昨年、交流戦で勝率1位に輝いたソフトバンク


「長すぎる」という声もあり、その後07年から24試合、15年には18試合ずつに減らしたが、一貫して変わらないのは、「パの優位」だ。17年まででパは通算981勝872敗55分。しかも、セの勝ち越しは09年だけ。優勝(勝率1位)チームも12年、14年の巨人だけと大きな差がついている。

 一つの理由として投手の差が挙げられる。変化球、制球力、さらに駆け引きで勝負するタイプが多いセ投手に比べ、力勝負のタイプが多いパ投手のほうが、情報が少ない短期決戦では有効であり、また、DHがあるパでは代打交代がない分、先発がより長いイニングを投げることができ、しかも投手の打順で“息継ぎ”できず、実戦でスキルが磨かれやすいというものだ。

 さらに過去で言えば、ダルビッシュ(交流戦通算17勝8敗、防御率1.67)、田中将大(交流戦通算21勝6敗、防御率1.94。楽天−ヤンキース)、大谷翔平(交流戦通算9勝1敗、防御率2.20。日本ハム−エンゼルス)らスーパーエースがパに君臨していたこともある。日本ハムの果敢なドラフト戦略も一因と言えるかもしれない。

 打者側からすれば、積極的にファーストストライクから振ってくるタイプが多いパのほうが、どちらかと言えば慎重なセに比べ、投手同様、短期決戦では有利と言われる。加えて、セはDH制をうまく使い切れていない印象がある。代打や守備に難があるタイプを入れることが多いが、あまり打線がパワーアップしたように思えなかった。
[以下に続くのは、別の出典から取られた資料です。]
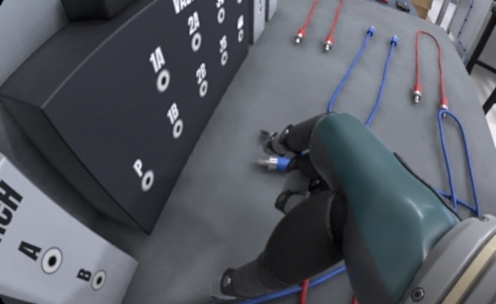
 ただ、2連戦が続いた24試合制に比べ、3試合制の18試合は波乱が起きにくい、という見方もある。2戦だと初戦を落とすと連敗の重圧が生まれ、2敗、つまり全敗が次のカードにも影響を与えるからだという。
 実際、17年の交流戦順位は1位・パ1位ソフトバンク、2位・セ1位広島、3位・パ2位西武、4位・セ2位阪神、5位・パ3位楽天と上位は最終順位と同じパターン。互いの情報も行き渡ったか、セ、パの差はつきづらくなっている感もある。
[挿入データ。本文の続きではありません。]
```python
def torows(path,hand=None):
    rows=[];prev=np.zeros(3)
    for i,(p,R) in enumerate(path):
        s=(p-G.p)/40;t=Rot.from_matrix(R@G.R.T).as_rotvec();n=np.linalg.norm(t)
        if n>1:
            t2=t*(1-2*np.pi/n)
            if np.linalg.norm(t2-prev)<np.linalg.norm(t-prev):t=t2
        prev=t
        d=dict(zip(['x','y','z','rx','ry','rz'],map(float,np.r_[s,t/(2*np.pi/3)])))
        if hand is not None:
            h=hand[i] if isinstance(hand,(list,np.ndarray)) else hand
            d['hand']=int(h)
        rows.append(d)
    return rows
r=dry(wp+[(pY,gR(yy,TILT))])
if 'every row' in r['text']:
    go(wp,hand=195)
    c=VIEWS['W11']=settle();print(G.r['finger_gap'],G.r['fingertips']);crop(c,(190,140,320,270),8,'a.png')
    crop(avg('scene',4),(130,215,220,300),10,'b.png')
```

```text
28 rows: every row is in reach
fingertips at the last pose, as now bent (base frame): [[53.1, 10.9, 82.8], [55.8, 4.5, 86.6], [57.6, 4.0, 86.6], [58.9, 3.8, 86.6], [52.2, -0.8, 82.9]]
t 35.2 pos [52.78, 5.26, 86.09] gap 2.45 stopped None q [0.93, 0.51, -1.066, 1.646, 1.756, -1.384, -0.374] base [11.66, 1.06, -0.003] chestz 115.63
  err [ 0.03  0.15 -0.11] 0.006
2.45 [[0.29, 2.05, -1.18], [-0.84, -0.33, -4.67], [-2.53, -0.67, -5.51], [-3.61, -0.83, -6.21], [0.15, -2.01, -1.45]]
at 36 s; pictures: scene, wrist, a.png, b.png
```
 チーム別ではソフトバンクの強さが際立つ。優勝は08、09、11、13、15、16、17年の7回。192勝114敗12分、勝率.628といずれも12球団最高。選手層の厚さ、特に先発陣の充実が強みとなった。ただ、今季に関しては故障者の離脱が相次ぎ大きく戦力ダウン。4年連続勝率1位は簡単ではあるまい。
 パでは打線が目覚めればだが、西武はセ球団の脅威となるはずだ。その西武を総力戦で追う日本ハムにも注目だ。

 セで、交流戦で一番勝率がいいのは.524の巨人だが、17年は6勝12敗と大苦戦だった。今季は投手陣の絶対的エース、菅野智之がさらなる進化を見せ、打線でも阿部慎之助マギーの使い方に交流戦対策を感じるが、先発陣が徐々に崩れ始め、前年同様4連敗で交流戦突入。17年は13連敗の悪夢となったが……。

 交流戦は同一リーグ内の対戦がなく、星の食い合いがないので、1強が一気に走るケースがある。
 それがセの連覇を飾った広島だった。特に顕著だったのが、16年だ。広島は11勝6敗で貯金5だったが、ほかは9勝9敗の巨人、7勝11敗の阪神、DeNA、中日、6勝12敗のヤクルト。広島はもともと交流戦を苦手とし、07年は5勝18敗1分とひたすら負け続けた時期もあるが、それで対策を練ったのかもしれない。
 今季は先発陣に不安があるが、打線の層の厚さは変わらない。現状パ球団に唯一苦手意識のないチームとも言え、丸佳浩も復帰し、野村祐輔の一軍マウンドが見えてきており、過去2年の再現は十分あり得る。